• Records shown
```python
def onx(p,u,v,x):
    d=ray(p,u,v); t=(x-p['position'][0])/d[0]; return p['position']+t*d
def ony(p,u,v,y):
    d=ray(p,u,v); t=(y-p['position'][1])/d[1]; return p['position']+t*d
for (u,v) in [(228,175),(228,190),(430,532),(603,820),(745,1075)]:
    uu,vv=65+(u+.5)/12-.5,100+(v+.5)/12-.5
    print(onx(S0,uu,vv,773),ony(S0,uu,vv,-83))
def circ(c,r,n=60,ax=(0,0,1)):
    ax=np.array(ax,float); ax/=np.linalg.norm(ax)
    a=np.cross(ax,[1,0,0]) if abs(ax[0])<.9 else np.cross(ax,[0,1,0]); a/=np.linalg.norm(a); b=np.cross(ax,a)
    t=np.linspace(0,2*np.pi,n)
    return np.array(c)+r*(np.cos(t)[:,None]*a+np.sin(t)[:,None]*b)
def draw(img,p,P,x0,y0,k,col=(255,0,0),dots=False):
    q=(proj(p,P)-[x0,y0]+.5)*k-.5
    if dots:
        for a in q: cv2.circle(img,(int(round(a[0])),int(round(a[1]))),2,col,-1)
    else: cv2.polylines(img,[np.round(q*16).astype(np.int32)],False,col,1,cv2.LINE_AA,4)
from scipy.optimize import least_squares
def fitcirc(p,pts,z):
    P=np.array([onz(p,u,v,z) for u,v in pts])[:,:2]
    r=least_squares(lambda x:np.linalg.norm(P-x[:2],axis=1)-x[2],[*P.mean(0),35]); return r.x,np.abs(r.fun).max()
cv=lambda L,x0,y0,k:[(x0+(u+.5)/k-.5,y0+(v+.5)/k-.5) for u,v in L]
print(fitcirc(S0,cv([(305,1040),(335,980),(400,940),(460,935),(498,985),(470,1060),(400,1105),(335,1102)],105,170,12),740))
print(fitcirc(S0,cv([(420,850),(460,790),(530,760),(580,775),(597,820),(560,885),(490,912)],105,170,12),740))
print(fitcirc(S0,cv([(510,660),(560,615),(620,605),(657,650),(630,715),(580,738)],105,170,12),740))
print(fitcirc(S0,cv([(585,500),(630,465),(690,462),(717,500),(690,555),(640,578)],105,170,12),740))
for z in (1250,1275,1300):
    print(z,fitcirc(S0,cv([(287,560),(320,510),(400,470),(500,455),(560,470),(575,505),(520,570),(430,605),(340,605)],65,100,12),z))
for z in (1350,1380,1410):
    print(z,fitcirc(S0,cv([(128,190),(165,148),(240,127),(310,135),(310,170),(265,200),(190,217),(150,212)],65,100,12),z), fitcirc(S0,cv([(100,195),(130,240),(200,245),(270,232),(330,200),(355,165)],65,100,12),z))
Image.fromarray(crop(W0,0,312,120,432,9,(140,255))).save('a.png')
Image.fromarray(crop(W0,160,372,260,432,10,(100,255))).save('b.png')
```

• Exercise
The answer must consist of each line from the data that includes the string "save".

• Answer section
Image.fromarray(crop(W0,0,312,120,432,9,(140,255))).save('a.png')
Image.fromarray(crop(W0,160,372,260,432,10,(100,255))).save('b.png')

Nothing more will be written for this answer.